Negative interest rates: when the SNB taxes savings to defend the euro

What if the real problem wasn't the strength of the franc... but the fear of taking it on?
Every time the euro falters, the same thing happens: intervention, implicit threats, pressure on the national currency. Behind the technocratic vocabulary lies a simple reality - Swiss savings are once again being penalised in order to correct the weaknesses of others.
Here's why this logic is jeopardising our monetary sovereignty.

What if the real problem wasn't the strength of the franc... but the fear of taking it on?

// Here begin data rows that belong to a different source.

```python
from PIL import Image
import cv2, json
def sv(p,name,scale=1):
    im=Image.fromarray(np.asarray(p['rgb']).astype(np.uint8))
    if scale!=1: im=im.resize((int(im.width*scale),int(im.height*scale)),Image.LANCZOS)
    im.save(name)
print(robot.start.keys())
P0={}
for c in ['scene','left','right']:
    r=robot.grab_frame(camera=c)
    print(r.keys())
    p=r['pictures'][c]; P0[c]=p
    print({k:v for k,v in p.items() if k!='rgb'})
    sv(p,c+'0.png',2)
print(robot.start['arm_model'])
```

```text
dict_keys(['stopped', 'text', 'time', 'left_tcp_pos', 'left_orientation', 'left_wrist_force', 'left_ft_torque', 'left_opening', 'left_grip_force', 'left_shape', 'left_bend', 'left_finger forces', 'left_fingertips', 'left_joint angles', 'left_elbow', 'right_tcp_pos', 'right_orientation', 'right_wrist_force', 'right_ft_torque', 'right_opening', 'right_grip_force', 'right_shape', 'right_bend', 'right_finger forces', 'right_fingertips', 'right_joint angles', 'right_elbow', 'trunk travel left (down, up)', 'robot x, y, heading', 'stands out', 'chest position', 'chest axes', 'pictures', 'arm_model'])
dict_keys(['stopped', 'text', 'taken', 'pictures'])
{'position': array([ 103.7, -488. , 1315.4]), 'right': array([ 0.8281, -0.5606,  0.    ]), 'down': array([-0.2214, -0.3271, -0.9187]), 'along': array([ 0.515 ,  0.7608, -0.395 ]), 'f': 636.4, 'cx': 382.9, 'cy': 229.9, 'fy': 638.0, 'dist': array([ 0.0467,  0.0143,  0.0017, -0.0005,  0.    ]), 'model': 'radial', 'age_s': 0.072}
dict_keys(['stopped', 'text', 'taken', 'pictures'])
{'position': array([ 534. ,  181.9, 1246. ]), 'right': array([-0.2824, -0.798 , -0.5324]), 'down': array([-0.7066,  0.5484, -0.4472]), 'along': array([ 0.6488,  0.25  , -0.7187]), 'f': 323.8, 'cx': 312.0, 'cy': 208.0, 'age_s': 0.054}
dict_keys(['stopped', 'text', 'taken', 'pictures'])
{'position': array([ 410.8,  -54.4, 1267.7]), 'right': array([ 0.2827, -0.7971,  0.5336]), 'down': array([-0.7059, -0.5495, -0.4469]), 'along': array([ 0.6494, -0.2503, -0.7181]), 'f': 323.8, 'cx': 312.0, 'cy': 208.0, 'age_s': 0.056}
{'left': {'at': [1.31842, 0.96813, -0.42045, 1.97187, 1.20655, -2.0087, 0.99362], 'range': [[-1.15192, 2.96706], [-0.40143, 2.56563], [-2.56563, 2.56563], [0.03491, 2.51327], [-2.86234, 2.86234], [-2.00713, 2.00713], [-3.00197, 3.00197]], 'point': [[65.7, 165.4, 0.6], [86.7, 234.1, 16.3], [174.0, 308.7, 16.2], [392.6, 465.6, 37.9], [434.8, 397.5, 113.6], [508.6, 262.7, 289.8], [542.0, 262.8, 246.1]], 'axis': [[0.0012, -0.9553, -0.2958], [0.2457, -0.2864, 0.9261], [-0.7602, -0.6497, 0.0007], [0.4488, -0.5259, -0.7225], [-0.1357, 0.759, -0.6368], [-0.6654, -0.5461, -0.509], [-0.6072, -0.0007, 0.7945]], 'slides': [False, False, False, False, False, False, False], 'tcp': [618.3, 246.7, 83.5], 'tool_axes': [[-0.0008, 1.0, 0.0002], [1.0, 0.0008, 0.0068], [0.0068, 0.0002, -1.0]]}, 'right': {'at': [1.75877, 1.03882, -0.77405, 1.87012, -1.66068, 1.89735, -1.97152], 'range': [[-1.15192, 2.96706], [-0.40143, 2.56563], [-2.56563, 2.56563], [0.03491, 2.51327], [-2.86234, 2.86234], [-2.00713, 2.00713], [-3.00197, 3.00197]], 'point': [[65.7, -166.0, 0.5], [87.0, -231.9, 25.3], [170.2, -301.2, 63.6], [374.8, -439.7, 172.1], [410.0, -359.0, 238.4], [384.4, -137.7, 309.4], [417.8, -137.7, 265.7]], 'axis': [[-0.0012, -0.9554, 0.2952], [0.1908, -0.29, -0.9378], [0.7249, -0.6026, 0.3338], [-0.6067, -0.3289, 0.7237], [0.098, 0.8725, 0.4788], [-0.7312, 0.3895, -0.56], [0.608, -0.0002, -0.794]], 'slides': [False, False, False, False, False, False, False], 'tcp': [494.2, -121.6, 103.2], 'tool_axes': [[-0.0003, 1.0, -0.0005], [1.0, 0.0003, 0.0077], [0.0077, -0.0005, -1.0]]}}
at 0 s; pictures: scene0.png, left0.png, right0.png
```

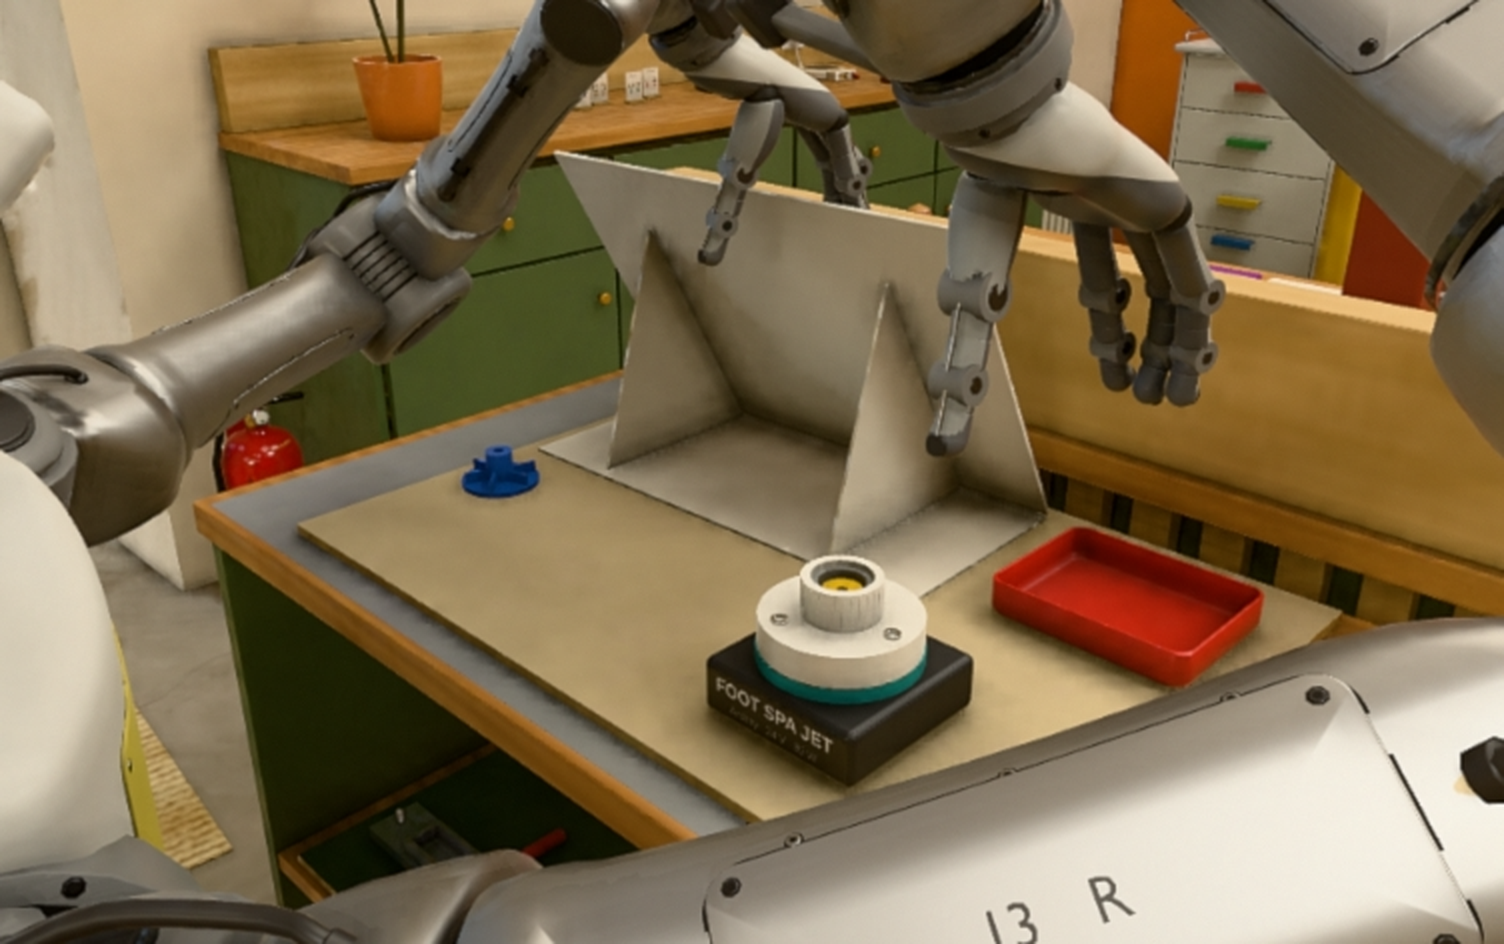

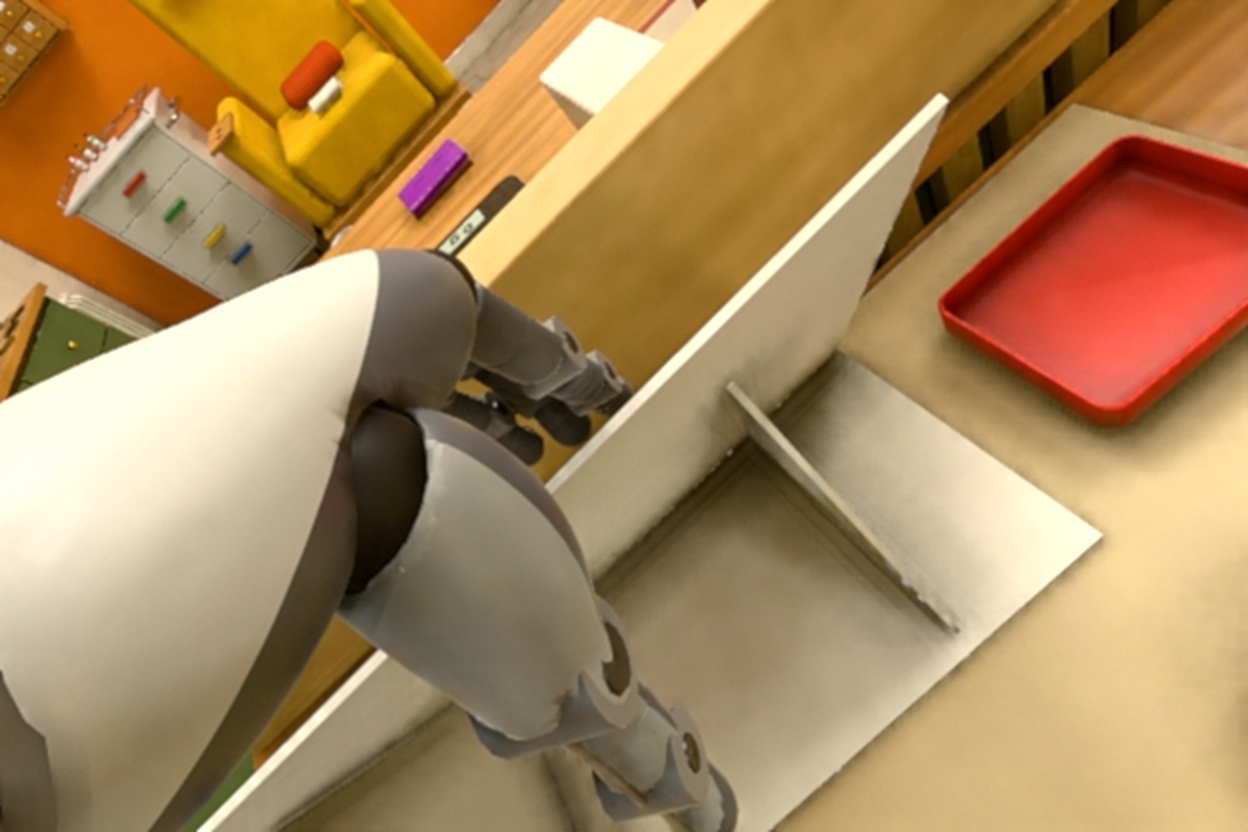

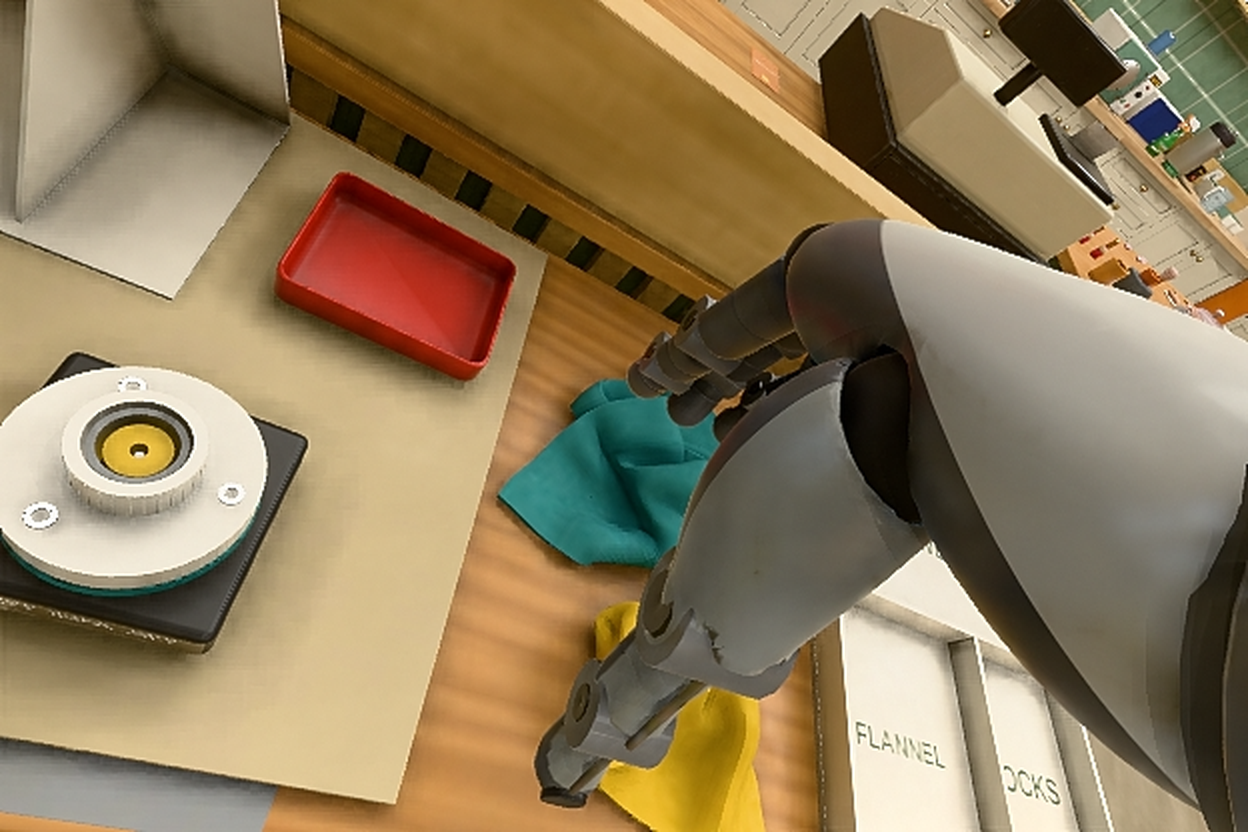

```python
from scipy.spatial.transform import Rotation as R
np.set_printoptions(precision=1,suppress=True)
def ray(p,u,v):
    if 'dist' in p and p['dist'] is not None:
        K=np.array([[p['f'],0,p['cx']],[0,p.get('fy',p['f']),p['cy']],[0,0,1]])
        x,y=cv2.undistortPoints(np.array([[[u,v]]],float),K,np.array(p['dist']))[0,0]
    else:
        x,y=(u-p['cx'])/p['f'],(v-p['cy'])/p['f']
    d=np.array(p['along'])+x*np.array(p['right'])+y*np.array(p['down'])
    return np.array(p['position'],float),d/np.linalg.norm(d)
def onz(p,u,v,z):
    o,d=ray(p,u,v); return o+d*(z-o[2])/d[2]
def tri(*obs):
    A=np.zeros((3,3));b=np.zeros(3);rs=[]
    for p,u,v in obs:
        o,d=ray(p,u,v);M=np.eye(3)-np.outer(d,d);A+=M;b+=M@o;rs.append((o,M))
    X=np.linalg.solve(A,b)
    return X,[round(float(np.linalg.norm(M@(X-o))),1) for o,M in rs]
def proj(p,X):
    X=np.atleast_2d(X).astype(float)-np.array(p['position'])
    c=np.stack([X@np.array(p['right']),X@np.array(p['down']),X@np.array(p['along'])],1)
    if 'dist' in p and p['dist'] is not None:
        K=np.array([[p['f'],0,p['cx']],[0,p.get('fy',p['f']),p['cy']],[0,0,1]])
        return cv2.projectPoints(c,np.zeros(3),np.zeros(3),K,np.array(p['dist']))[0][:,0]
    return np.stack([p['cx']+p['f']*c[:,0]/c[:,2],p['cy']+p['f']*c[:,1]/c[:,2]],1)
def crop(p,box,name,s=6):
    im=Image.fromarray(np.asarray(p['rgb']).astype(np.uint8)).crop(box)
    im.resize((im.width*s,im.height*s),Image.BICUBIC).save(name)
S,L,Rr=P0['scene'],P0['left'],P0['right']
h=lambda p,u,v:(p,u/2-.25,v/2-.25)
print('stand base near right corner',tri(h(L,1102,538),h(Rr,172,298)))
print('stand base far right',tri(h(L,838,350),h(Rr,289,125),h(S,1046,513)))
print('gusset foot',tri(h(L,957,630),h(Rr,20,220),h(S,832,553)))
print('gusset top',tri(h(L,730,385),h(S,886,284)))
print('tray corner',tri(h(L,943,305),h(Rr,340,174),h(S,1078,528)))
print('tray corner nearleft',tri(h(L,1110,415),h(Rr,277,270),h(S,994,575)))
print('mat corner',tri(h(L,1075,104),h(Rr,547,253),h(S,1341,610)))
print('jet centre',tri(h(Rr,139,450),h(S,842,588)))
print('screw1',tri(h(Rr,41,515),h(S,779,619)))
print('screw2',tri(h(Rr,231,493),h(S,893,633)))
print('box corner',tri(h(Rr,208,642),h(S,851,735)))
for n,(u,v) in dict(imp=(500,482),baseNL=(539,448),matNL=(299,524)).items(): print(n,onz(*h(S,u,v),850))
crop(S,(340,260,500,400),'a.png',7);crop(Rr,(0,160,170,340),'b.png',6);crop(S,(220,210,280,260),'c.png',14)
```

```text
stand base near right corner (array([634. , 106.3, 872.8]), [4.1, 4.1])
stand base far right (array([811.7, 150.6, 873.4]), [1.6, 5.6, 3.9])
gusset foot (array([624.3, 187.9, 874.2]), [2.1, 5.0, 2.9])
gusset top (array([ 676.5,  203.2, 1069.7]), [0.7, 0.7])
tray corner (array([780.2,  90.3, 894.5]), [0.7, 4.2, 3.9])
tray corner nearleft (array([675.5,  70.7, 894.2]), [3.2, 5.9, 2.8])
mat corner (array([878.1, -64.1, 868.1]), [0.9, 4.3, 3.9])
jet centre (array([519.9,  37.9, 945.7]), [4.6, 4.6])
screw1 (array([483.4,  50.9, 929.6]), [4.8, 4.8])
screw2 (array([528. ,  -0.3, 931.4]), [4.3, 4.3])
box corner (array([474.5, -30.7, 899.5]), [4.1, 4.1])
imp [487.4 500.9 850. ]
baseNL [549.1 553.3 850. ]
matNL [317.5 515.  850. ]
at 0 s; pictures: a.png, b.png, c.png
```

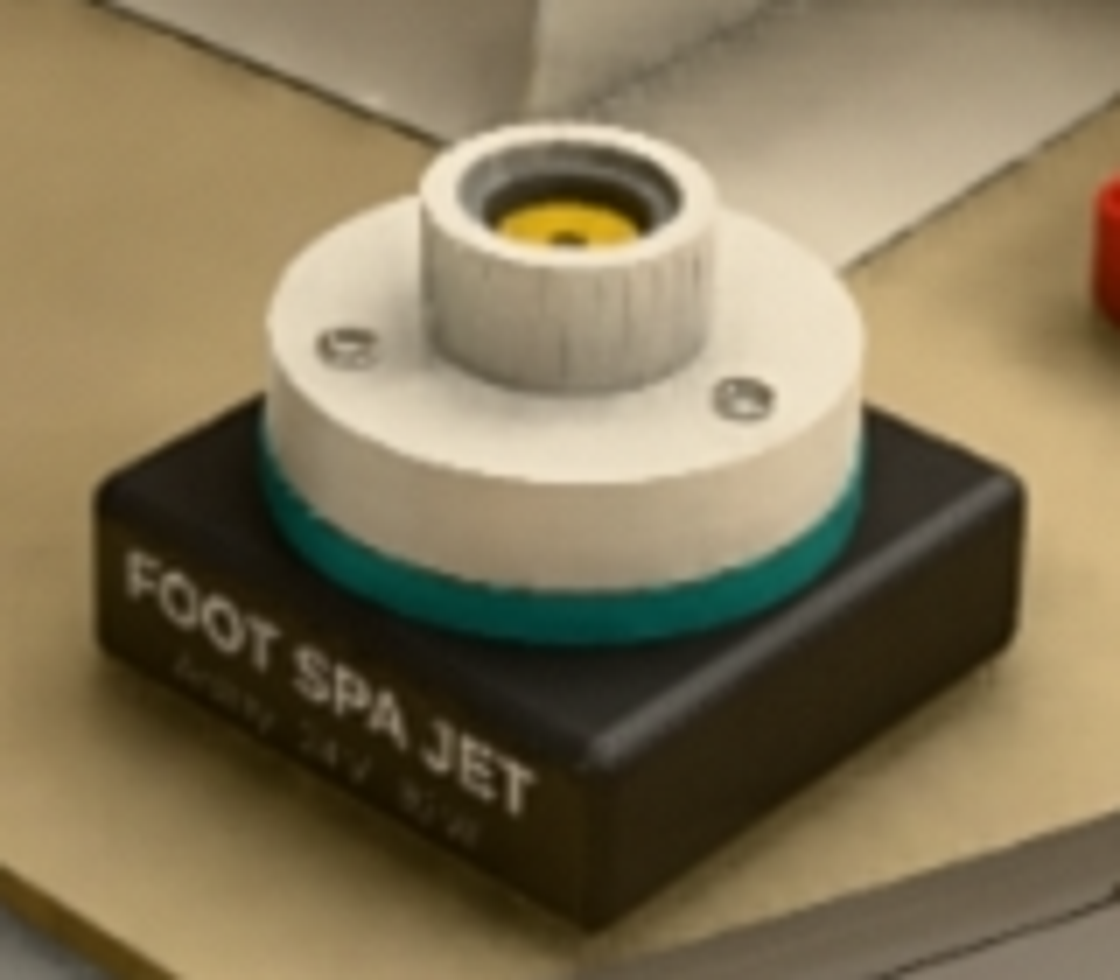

Every time the euro falters, the same thing happens: intervention, implicit threats, pressure on the national currency. Behind the technocratic vocabulary lies a simple reality - Swiss savings are once again being penalised in order to correct the weaknesses of others.

Here's why this logic is jeopardising our monetary sovereignty.

The strong franc is not a problem. It's a signal.

When the euro approaches CHF 0.90, this is not an anomaly.

That's the market talking.

It's confidence in Swiss stability.

It's a flight from European monetary instability.

It's the search for a refuge from geopolitical tensions.

Punishing this confidence is tantamount to punishing discipline.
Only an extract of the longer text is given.